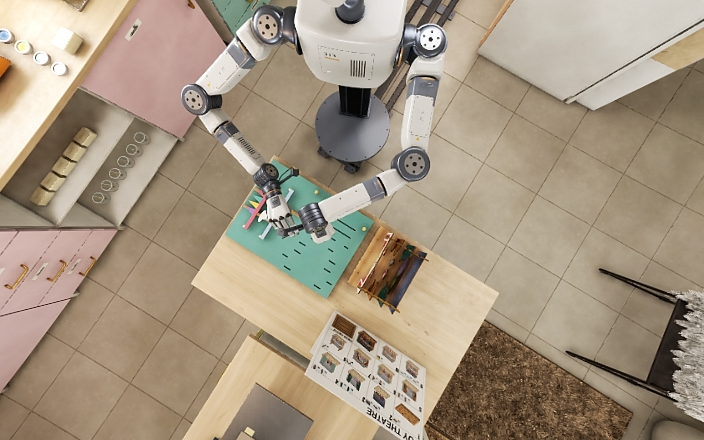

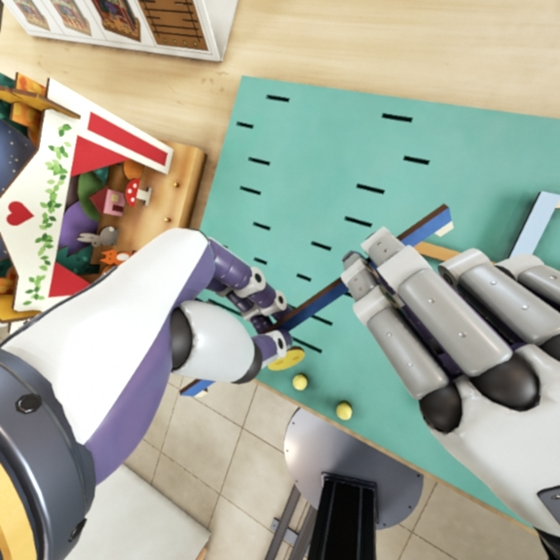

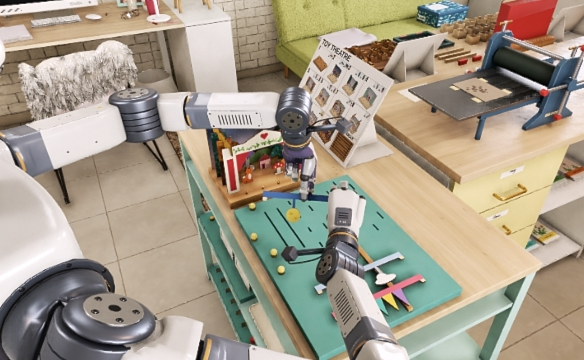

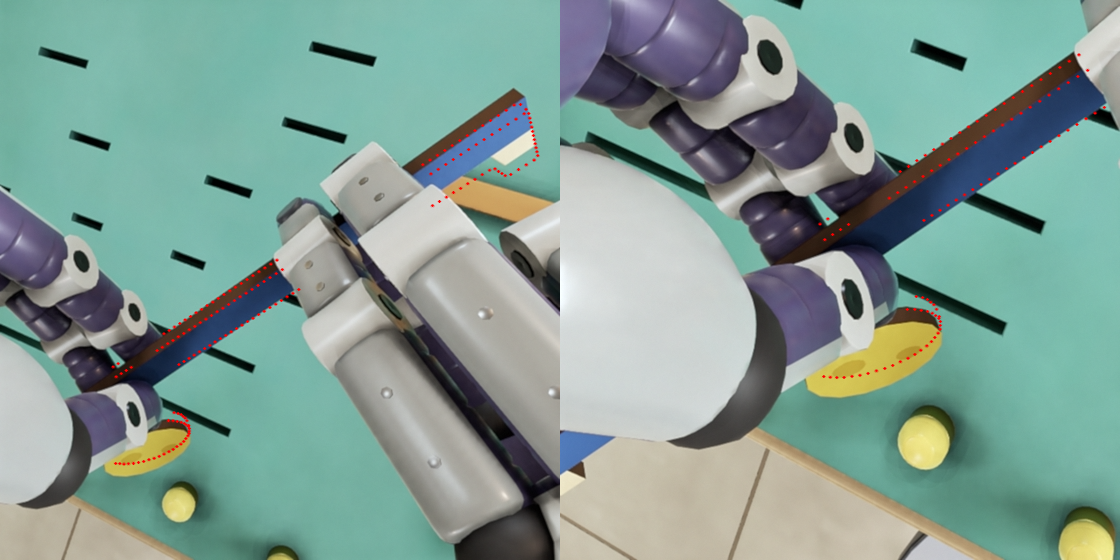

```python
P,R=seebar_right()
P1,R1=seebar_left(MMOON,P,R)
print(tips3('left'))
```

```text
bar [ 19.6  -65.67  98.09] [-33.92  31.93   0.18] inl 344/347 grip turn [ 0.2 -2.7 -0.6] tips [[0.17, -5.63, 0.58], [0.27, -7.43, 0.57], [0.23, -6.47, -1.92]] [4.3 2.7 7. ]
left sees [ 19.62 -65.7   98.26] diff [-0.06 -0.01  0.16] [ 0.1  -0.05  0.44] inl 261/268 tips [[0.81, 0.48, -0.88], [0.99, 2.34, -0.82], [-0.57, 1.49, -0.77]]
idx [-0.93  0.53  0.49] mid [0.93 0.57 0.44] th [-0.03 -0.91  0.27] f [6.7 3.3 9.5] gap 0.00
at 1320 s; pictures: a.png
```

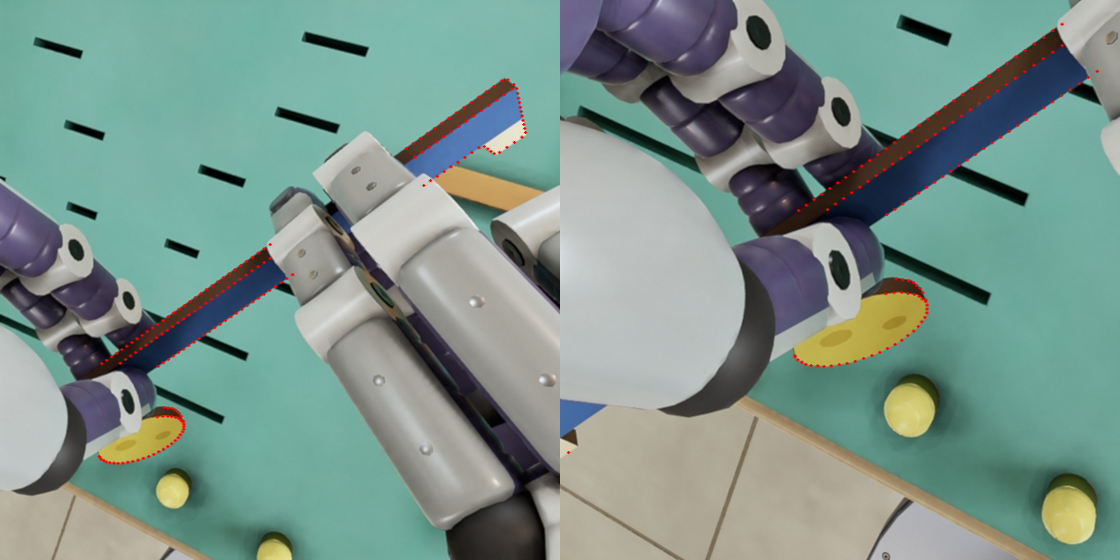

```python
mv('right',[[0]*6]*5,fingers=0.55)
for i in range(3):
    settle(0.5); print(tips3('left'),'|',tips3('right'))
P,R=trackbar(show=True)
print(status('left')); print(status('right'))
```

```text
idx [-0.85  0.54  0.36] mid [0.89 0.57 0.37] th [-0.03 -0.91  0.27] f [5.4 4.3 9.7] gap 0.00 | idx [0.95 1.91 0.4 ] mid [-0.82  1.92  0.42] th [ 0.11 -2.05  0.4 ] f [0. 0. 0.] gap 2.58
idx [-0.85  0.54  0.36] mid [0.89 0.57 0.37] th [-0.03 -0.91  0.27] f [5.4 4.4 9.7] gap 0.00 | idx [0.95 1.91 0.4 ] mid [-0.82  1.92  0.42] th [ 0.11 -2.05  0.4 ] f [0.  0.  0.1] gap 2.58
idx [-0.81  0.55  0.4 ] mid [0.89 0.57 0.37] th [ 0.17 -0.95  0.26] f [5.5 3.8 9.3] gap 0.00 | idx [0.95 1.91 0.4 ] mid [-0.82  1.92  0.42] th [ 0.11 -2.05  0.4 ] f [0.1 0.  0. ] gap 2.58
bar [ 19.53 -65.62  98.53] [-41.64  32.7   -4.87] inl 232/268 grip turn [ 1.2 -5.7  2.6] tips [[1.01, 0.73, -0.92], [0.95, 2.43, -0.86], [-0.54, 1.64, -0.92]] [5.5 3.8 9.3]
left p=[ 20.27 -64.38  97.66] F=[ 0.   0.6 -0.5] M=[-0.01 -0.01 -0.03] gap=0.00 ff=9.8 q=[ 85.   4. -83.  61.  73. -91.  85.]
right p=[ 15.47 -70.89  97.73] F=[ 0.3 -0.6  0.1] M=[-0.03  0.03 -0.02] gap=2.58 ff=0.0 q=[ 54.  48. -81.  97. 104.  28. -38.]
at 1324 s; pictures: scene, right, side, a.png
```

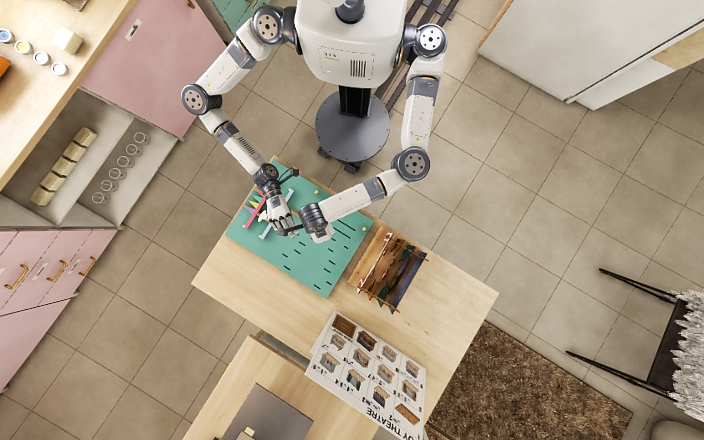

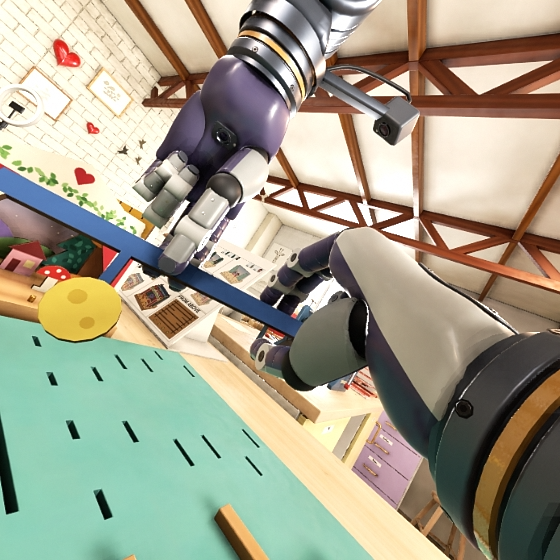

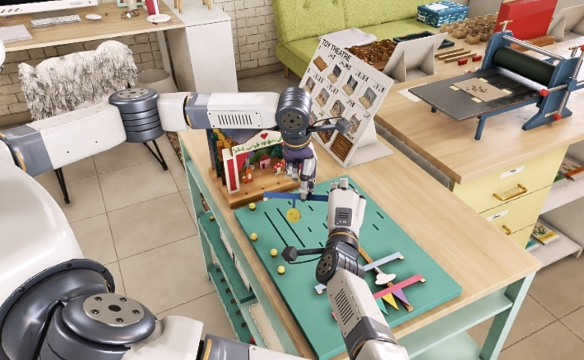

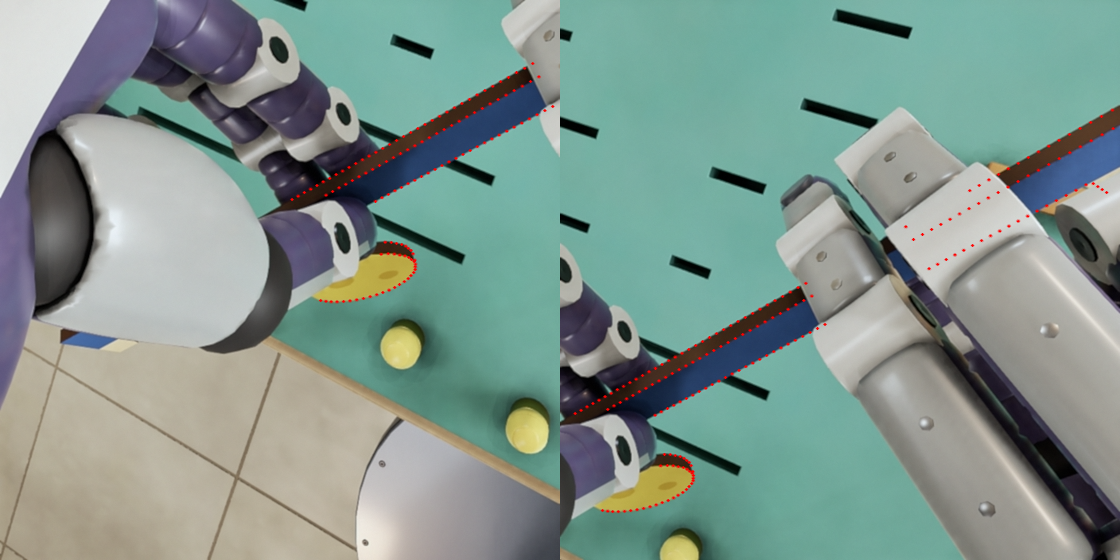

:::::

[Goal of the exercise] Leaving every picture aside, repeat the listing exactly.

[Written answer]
```python
P,R=seebar_right()
P1,R1=seebar_left(MMOON,P,R)
print(tips3('left'))
```

```text
bar [ 19.6  -65.67  98.09] [-33.92  31.93   0.18] inl 344/347 grip turn [ 0.2 -2.7 -0.6] tips [[0.17, -5.63, 0.58], [0.27, -7.43, 0.57], [0.23, -6.47, -1.92]] [4.3 2.7 7. ]
left sees [ 19.62 -65.7   98.26] diff [-0.06 -0.01  0.16] [ 0.1  -0.05  0.44] inl 261/268 tips [[0.81, 0.48, -0.88], [0.99, 2.34, -0.82], [-0.57, 1.49, -0.77]]
idx [-0.93  0.53  0.49] mid [0.93 0.57 0.44] th [-0.03 -0.91  0.27] f [6.7 3.3 9.5] gap 0.00
at 1320 s; pictures: a.png
```


```python
mv('right',[[0]*6]*5,fingers=0.55)
for i in range(3):
    settle(0.5); print(tips3('left'),'|',tips3('right'))
P,R=trackbar(show=True)
print(status('left')); print(status('right'))
```

```text
idx [-0.85  0.54  0.36] mid [0.89 0.57 0.37] th [-0.03 -0.91  0.27] f [5.4 4.3 9.7] gap 0.00 | idx [0.95 1.91 0.4 ] mid [-0.82  1.92  0.42] th [ 0.11 -2.05  0.4 ] f [0. 0. 0.] gap 2.58
idx [-0.85  0.54  0.36] mid [0.89 0.57 0.37] th [-0.03 -0.91  0.27] f [5.4 4.4 9.7] gap 0.00 | idx [0.95 1.91 0.4 ] mid [-0.82  1.92  0.42] th [ 0.11 -2.05  0.4 ] f [0.  0.  0.1] gap 2.58
idx [-0.81  0.55  0.4 ] mid [0.89 0.57 0.37] th [ 0.17 -0.95  0.26] f [5.5 3.8 9.3] gap 0.00 | idx [0.95 1.91 0.4 ] mid [-0.82  1.92  0.42] th [ 0.11 -2.05  0.4 ] f [0.1 0.  0. ] gap 2.58
bar [ 19.53 -65.62  98.53] [-41.64  32.7   -4.87] inl 232/268 grip turn [ 1.2 -5.7  2.6] tips [[1.01, 0.73, -0.92], [0.95, 2.43, -0.86], [-0.54, 1.64, -0.92]] [5.5 3.8 9.3]
left p=[ 20.27 -64.38  97.66] F=[ 0.   0.6 -0.5] M=[-0.01 -0.01 -0.03] gap=0.00 ff=9.8 q=[ 85.   4. -83.  61.  73. -91.  85.]
right p=[ 15.47 -70.89  97.73] F=[ 0.3 -0.6  0.1] M=[-0.03  0.03 -0.02] gap=2.58 ff=0.0 q=[ 54.  48. -81.  97. 104.  28. -38.]
at 1324 s; pictures: scene, right, side, a.png
```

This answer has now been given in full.